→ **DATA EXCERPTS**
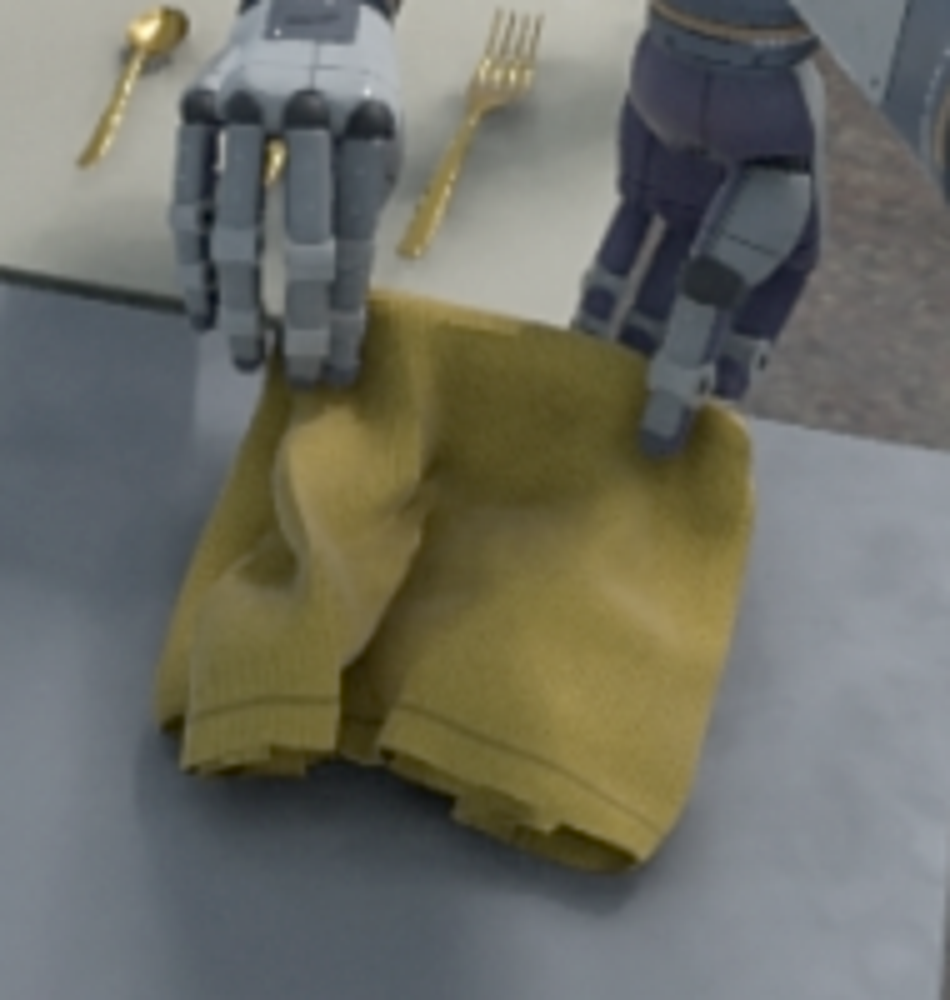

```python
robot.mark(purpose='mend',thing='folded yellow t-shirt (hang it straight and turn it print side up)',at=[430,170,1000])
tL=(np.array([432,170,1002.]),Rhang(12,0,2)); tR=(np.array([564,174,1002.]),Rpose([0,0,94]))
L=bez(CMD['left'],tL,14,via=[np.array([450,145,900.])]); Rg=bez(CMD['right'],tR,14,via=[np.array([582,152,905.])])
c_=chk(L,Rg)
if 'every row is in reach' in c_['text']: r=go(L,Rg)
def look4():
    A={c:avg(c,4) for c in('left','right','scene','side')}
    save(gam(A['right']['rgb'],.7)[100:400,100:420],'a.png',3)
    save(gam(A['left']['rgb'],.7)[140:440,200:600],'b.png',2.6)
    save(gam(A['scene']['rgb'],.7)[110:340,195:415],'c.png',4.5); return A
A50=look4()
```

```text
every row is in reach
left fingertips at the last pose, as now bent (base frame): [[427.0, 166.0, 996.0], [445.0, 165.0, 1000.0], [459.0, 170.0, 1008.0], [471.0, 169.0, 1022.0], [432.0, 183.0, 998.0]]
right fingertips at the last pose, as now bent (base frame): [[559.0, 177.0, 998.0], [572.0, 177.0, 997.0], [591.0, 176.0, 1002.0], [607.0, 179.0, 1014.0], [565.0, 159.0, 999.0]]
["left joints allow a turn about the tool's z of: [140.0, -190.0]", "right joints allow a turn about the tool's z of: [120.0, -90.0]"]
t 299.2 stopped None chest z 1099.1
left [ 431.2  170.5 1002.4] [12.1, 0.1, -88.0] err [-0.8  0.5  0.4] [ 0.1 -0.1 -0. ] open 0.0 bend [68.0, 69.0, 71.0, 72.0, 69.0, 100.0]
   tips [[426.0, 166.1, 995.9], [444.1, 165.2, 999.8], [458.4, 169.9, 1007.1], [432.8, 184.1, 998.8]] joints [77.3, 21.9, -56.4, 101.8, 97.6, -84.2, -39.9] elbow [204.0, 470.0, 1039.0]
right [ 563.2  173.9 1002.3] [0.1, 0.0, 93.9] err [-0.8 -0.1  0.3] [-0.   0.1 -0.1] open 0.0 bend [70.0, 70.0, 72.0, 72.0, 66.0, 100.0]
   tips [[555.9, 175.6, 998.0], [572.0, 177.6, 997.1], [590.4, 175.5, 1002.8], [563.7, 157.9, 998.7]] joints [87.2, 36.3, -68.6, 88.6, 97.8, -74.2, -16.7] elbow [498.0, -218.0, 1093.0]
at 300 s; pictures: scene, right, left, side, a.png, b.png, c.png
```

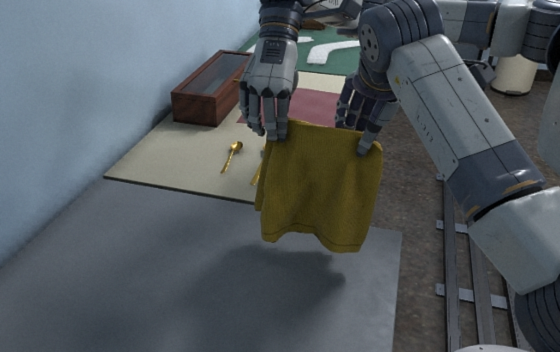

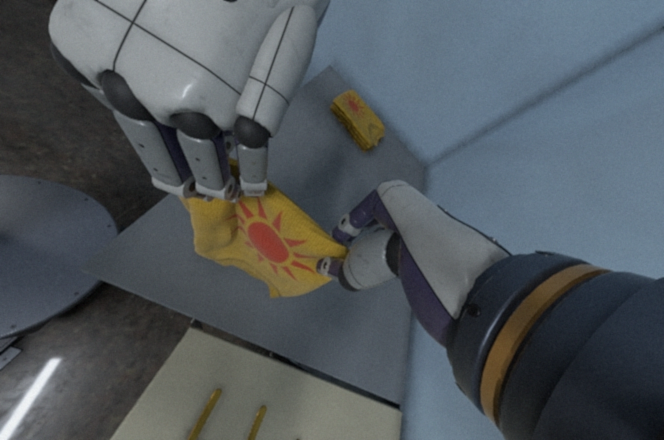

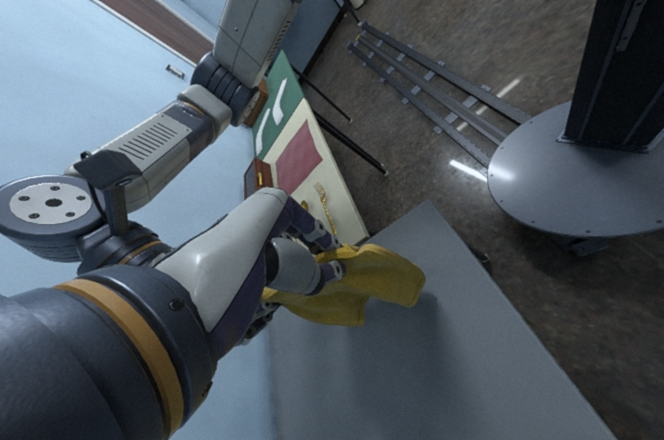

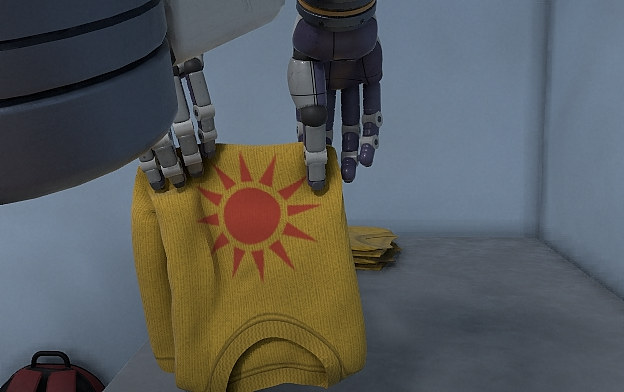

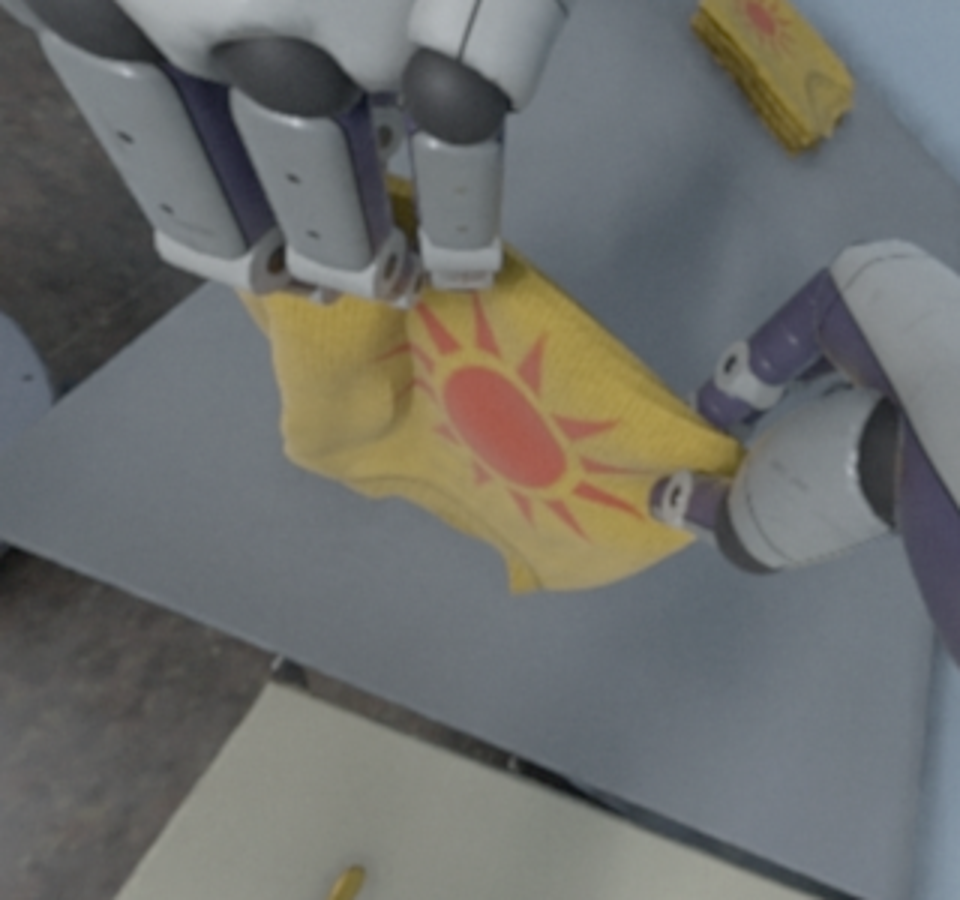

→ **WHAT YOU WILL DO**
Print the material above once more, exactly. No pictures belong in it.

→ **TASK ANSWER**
```python
robot.mark(purpose='mend',thing='folded yellow t-shirt (hang it straight and turn it print side up)',at=[430,170,1000])
tL=(np.array([432,170,1002.]),Rhang(12,0,2)); tR=(np.array([564,174,1002.]),Rpose([0,0,94]))
L=bez(CMD['left'],tL,14,via=[np.array([450,145,900.])]); Rg=bez(CMD['right'],tR,14,via=[np.array([582,152,905.])])
c_=chk(L,Rg)
if 'every row is in reach' in c_['text']: r=go(L,Rg)
def look4():
    A={c:avg(c,4) for c in('left','right','scene','side')}
    save(gam(A['right']['rgb'],.7)[100:400,100:420],'a.png',3)
    save(gam(A['left']['rgb'],.7)[140:440,200:600],'b.png',2.6)
    save(gam(A['scene']['rgb'],.7)[110:340,195:415],'c.png',4.5); return A
A50=look4()
```

```text
every row is in reach
left fingertips at the last pose, as now bent (base frame): [[427.0, 166.0, 996.0], [445.0, 165.0, 1000.0], [459.0, 170.0, 1008.0], [471.0, 169.0, 1022.0], [432.0, 183.0, 998.0]]
right fingertips at the last pose, as now bent (base frame): [[559.0, 177.0, 998.0], [572.0, 177.0, 997.0], [591.0, 176.0, 1002.0], [607.0, 179.0, 1014.0], [565.0, 159.0, 999.0]]
["left joints allow a turn about the tool's z of: [140.0, -190.0]", "right joints allow a turn about the tool's z of: [120.0, -90.0]"]
t 299.2 stopped None chest z 1099.1
left [ 431.2  170.5 1002.4] [12.1, 0.1, -88.0] err [-0.8  0.5  0.4] [ 0.1 -0.1 -0. ] open 0.0 bend [68.0, 69.0, 71.0, 72.0, 69.0, 100.0]
   tips [[426.0, 166.1, 995.9], [444.1, 165.2, 999.8], [458.4, 169.9, 1007.1], [432.8, 184.1, 998.8]] joints [77.3, 21.9, -56.4, 101.8, 97.6, -84.2, -39.9] elbow [204.0, 470.0, 1039.0]
right [ 563.2  173.9 1002.3] [0.1, 0.0, 93.9] err [-0.8 -0.1  0.3] [-0.   0.1 -0.1] open 0.0 bend [70.0, 70.0, 72.0, 72.0, 66.0, 100.0]
   tips [[555.9, 175.6, 998.0], [572.0, 177.6, 997.1], [590.4, 175.5, 1002.8], [563.7, 157.9, 998.7]] joints [87.2, 36.3, -68.6, 88.6, 97.8, -74.2, -16.7] elbow [498.0, -218.0, 1093.0]
at 300 s; pictures: scene, right, left, side, a.png, b.png, c.png
```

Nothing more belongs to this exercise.